Tracing is a traditional audit technique. Tracing is the ideal process of simply following the transaction in books of accounting back to the source document. Tracing generally means locating an item.
The items are located in the general ledger and they are traced back to source document i.e. subsidiary ledger.
Tracing is done by looking at the unique document numbers and then moving to account books to locate the source document. Tracing is useful in tracking down transactional errors.
The approach of audit tracing is used by the auditors to ensure and verify if transactions were recorded properly. For example, the auditor takes up the serial number of customer orders as it is received in the organization.
The auditor then follows the flow from various sections from departments to departments. The auditory may enquire with each employee involved in processing the document regarding what actions they were taking in processing the documents.
Tracing shows what instructions have been executed electronically in a program or instruction sheet and in which sequence they have been executed.
When the auditor knows about the sequence that is being followed, he can make the proper audit planning and program and follow it rigorously.
Tracing through audit trails
For understanding audit tracing, we need to understand audit trails. Audit trails are manual or electronic documents. Audit trails record each financial event or procedure to provide support of evidence to the transaction.
Basically, it creates a layer of evidential support in confirmation of the financial transactions. The auditee uses various types of an audit trail to provide a historical records.
Audit trails provide a sequence of financial events. They help in identifying areas of non-compliance by providing proof for compliance and integrity of the employees.
Tracing vs Vouching
These are popular terms used in the audit industry. Tracing means having look at the financial documents and tracing through the audit trails i.e. documents relating that all the way to the financial statements. While vouching is exactly the opposite of tracing.
Vouching for means that if you are looking at accounts receivables, you have to look at the document number to find out the document that supports the receivables balances. Tracing is in the financial statements.
Vouching is out of the financial statements. Both have therefore major difference in direction. Tracing allures evidence for completeness.
It goes through layers of audit trails. On the other hand, vouching provides evidence for occurrence. Again, the direction is important to spot the difference between tracing and vouching.

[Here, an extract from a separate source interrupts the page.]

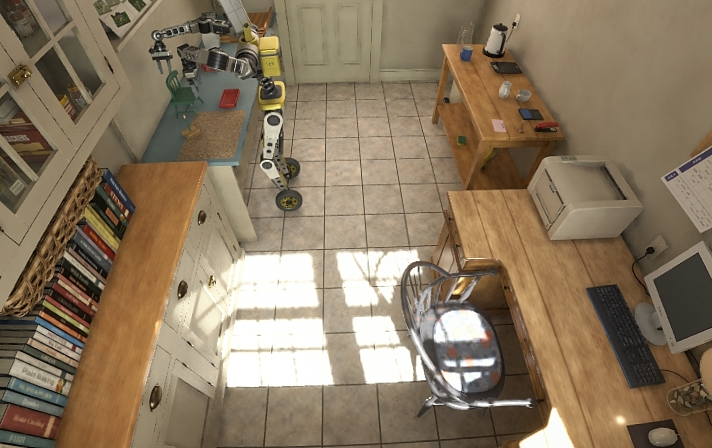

Let’s take an example of accounts receivables. If you are tracing the balances, you have to look at various accounts and their supporting invoices along with other documents like bill of transportation or receipts of merchandise. This will tell you whether the documents are complete or not.
The other aspect of auditing i.e. occurrence is made by vouching. Vouching looks at who made the authorization and checks out the balances and verifies the matching number to show whether the transaction occurred or not.